The design refinement that followed the F3B was unusual in that it did not require the installation of a more powerful engine, normally the procedure to increase performance for a newer model of the same design. Enough aerodynamic refinement—such as the addition of an engine cowling . . . and different landing gear—gave a 22 mile- per-hour increase in speed over the F3B. The XF4B-1 was also 400 pounds lighter than its predecessor.3
The successful performance of the F4B led to the Navy and Marine Corps procuring a total of 188 of four models. This was the largest Navy Department fighter buy until the Brewster F2A Buffalo, which entered service in December 1939. In addition, the Navy acquired 23 similar P-12 aircraft from the Army in 1939, which were designated F4B-4A, and one F4B-4 was built from spare parts in 1934- Thus, the grand total of F4B acquisitions was 212 aircraft.
The Boeing fighters served aboard carriers until 1938, when faster Grumman biplane fighters succeeded them.

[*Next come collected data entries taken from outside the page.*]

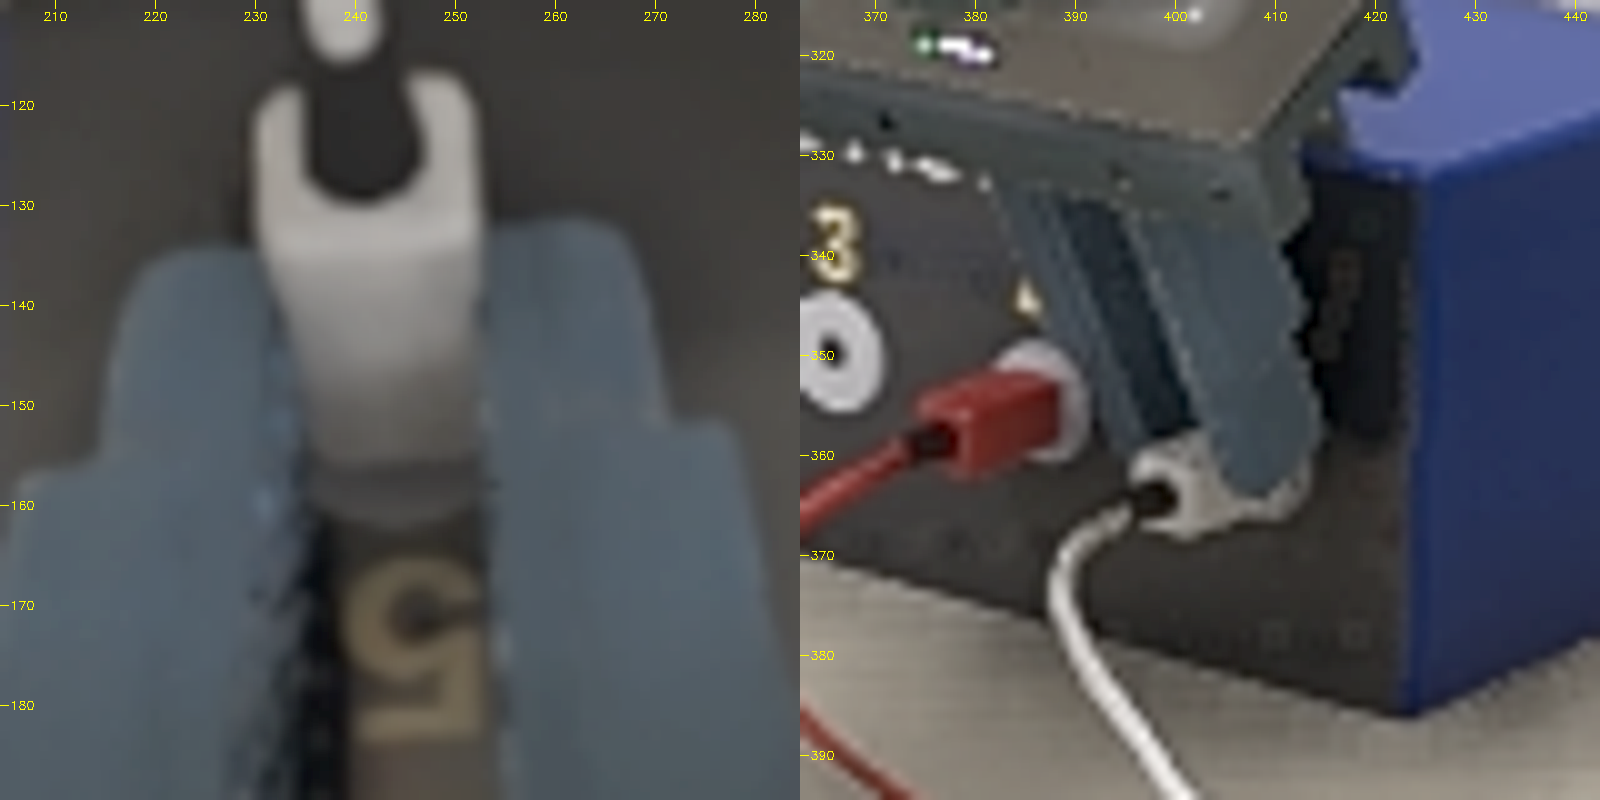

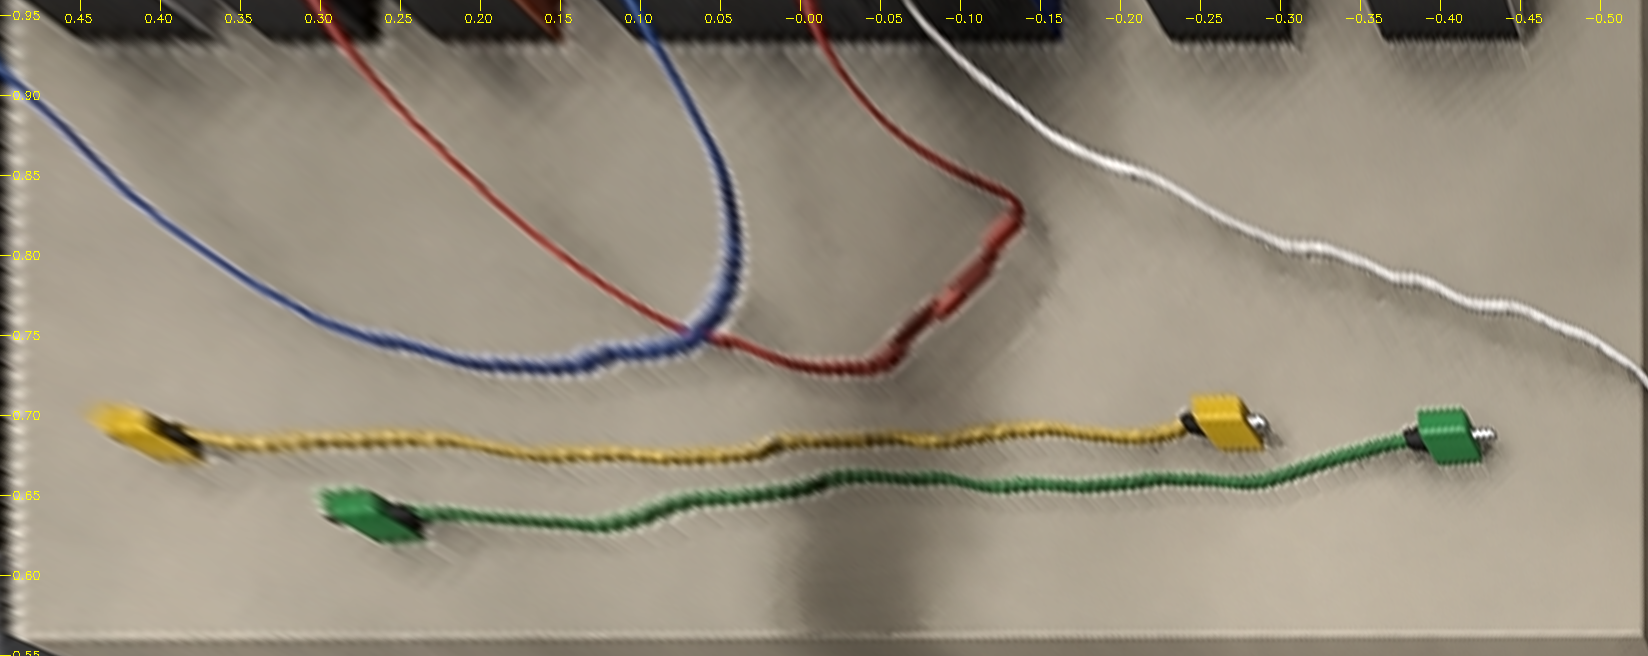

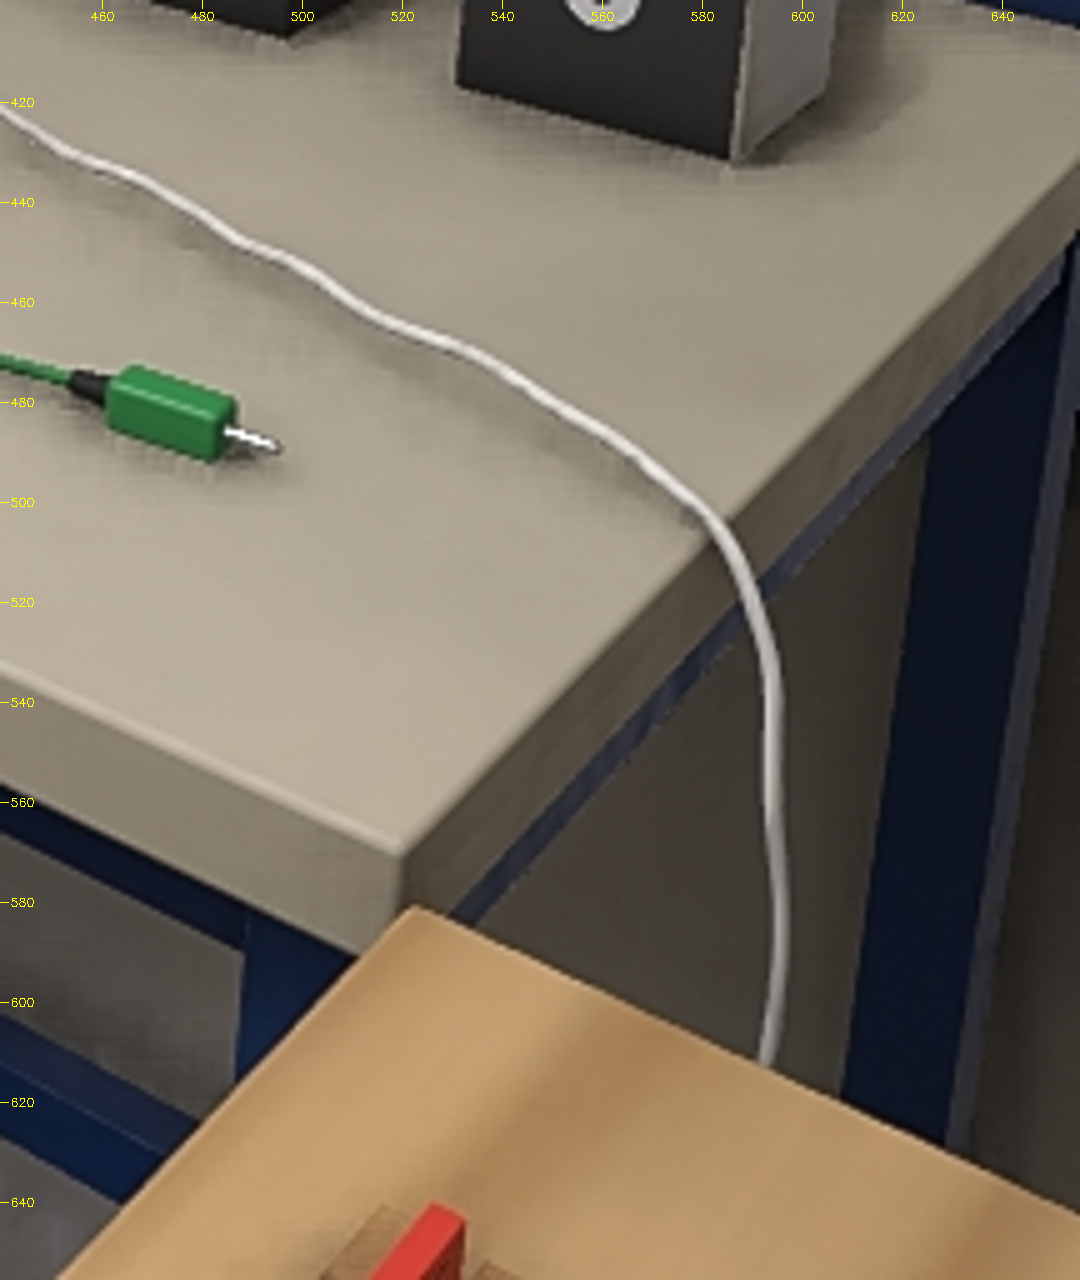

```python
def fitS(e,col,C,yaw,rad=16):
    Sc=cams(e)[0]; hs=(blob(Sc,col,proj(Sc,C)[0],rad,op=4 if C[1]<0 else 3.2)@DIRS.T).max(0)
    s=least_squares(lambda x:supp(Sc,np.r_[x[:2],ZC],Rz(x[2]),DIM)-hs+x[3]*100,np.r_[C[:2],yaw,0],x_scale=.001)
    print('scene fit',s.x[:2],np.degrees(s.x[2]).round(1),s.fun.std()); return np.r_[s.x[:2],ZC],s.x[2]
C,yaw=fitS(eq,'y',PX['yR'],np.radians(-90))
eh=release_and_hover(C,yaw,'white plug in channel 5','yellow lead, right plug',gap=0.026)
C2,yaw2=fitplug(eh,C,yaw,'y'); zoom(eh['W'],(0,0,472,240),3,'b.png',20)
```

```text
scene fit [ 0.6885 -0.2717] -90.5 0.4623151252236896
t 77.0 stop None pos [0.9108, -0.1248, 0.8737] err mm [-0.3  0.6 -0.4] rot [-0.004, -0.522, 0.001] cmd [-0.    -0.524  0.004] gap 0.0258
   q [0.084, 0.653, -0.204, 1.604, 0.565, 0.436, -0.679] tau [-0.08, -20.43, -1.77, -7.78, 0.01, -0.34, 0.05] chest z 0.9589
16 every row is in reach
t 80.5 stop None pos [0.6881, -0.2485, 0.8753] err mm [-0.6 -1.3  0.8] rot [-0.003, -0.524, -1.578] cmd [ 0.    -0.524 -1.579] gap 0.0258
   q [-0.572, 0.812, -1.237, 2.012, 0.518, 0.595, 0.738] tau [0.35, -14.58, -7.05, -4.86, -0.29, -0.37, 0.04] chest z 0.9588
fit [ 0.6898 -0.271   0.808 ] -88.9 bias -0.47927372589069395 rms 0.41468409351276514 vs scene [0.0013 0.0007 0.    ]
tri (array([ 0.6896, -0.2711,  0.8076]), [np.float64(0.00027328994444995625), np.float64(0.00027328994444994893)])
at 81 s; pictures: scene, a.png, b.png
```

But F4Bs remained in service as utility and administrative aircraft until late 1942. Most or all of the ex-Army P-12s and other surviving F4Bs were also used as radio-controlled target drones.
Boeing continued to work in the fighter field. The F5B was a monoplane with a 500-horsepower engine flight tested in 1930; the F6B, a 1933 prototype based on the F4B with a larger engine, which was later designated BFB-1 to show that it could be used as a “bomber-fighter”; and the F7B was another monoplane flown in 1933, a 231 mile-per-hour aircraft that was unstable. By the mid-1930s Boeing designers were concentrating on multi-engine bomber aircraft; they produced the famed B-17 Flying Fortress and the superlative B-29 Superfortress.
After World War II Boeing made one more major effort to develop a Navy single-engine aircraft, the F8B, a sleek-looking fighter-attack design with a 2,500- horsepower R-4360 engine. Different models of that Pratt & Whitney engine were used in the B-36 Peacemaker strategic bomber, AM Mauler attack plane, P4M Mercator patrol plane, and Howard Hughes’ “Spruce Goose.” The F8B prototype flew on 27 November 1944. But that plane lost out in what became the Navy’s “attack” role to the Douglas AD/A-1 Skyraider and the Martin AM Mauler. Only three XF8B-ls were built.
Thus, the successful line of Boeing fighters for the Navy—from the FB to the F4B—did not continue past the 1930s. But reminders of those most-successful aircraft remain in the several Boeing fighters found in American aviation museums.
1. The best source for Boeing aircraft is Peter M. Bowers, Boeing Aircraft since 1916 (London: Putnam, 1989).
2. The Army procured 366 P-12 fighters.
3. Peter B. Mersky, Marine Corps Aviation: 1912 to the Present (Charleston, SC: Nautical & Aviation, 1997), p. 16.